The community is a welcoming and safe sanctuary where people with mental health challenges can gain confidence and feel valued.

“It’s tremendously important,” says Connections Place executive director Mike Tibbles. “It gives people hope and purpose and helps people with their recovery.”

For Shauna Kehler, who struggles with psychosis, chronic depression and anxiety, it’s been life-changing.

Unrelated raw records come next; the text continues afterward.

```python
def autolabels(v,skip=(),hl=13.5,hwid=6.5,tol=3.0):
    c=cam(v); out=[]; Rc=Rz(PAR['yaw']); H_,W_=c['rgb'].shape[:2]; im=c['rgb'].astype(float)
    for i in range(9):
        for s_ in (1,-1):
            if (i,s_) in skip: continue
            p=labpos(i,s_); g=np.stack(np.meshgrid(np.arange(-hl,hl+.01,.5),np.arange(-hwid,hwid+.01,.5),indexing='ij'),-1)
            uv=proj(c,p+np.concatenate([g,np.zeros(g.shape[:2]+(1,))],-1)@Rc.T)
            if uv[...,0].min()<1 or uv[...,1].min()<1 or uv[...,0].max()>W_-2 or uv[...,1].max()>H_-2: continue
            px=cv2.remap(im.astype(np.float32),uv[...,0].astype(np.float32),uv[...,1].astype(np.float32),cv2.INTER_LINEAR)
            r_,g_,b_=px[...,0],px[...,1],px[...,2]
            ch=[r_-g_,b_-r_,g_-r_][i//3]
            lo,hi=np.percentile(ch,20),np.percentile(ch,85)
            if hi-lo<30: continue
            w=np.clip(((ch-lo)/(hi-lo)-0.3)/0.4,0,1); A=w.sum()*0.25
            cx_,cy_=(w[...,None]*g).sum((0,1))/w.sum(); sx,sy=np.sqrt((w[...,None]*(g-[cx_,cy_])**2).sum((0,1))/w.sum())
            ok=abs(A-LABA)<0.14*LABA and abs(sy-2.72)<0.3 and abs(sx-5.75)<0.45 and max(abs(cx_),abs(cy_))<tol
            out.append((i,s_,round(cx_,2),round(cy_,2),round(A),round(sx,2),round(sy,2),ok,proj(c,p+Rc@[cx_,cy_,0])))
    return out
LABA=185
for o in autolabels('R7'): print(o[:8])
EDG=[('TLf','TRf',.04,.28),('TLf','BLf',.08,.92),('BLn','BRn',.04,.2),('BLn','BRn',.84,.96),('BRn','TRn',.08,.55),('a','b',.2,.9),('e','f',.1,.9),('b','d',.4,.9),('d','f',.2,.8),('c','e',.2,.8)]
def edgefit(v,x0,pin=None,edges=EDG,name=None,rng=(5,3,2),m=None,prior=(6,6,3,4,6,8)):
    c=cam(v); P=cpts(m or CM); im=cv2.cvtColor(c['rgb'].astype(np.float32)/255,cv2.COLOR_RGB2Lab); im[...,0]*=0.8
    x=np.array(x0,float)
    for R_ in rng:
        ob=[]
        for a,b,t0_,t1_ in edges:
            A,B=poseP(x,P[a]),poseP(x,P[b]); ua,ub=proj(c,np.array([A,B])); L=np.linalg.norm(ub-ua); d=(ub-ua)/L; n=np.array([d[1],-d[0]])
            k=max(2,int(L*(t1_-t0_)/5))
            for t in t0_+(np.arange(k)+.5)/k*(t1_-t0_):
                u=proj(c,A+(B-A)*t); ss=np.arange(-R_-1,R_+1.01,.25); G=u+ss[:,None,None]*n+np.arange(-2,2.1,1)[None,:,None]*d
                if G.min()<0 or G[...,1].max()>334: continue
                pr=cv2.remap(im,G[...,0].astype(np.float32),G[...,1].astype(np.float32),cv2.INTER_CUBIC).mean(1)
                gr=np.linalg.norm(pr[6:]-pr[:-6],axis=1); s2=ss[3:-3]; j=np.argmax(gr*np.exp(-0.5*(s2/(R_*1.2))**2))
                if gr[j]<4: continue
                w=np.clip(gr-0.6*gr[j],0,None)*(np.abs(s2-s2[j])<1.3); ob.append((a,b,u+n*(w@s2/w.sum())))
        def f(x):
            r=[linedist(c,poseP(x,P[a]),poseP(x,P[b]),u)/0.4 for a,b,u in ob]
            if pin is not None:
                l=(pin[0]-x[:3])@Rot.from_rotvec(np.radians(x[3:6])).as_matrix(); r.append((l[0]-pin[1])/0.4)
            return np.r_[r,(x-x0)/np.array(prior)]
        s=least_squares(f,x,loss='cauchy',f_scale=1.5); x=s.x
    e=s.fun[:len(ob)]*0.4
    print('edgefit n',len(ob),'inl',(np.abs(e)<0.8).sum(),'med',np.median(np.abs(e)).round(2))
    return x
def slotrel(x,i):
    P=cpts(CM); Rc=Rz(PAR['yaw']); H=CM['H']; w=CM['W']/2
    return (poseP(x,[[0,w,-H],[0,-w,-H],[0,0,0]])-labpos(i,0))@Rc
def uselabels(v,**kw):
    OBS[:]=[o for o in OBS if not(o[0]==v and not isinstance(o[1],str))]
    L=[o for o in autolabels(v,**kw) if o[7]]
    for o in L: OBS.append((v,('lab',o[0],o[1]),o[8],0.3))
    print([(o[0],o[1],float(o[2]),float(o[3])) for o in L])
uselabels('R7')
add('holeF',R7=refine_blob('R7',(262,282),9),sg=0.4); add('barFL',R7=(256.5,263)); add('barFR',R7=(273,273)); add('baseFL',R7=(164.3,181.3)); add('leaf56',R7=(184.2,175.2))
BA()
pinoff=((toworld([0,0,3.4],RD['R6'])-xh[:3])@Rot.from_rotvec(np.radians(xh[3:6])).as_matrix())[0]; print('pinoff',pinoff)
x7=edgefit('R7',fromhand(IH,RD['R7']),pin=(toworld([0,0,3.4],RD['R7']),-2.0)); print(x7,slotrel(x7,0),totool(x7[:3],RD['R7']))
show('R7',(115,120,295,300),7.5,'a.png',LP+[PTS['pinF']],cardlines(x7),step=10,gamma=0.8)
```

“Instead of being stuck home, cooped up in a little ball, I’m here getting out in the community, meeting people, and I just find it’s helped me so much,” Kehler says.

Sage Galatyne, who’s been coming for less than a year, runs the queer education group and can’t say enough about the difference Connections Place has made.

“If I hadn’t been coming here, I would have been in and out of PES, the psychiatric emergency at Royal Jubilee, a lot,” Galatyne says.

“My self-worth would be down the toilet, but coming in here I can help people as much as I can and feel really good about the difference I can make in my community.”

New skills can be learned and there’s a transitional employment program to get people back on their feet, but it’s really about community building and giving people who are often isolated a sense of belonging.

“You feel like you’re not being judged and it’s just an overwhelming sense of community here and I really love it,” Kehler says. “I don’t know what I’d do without Connections Place.”

Tibbles knows first-hand how transformative the program can be. Long before he took over as executive director, he was a member at the Richmond location.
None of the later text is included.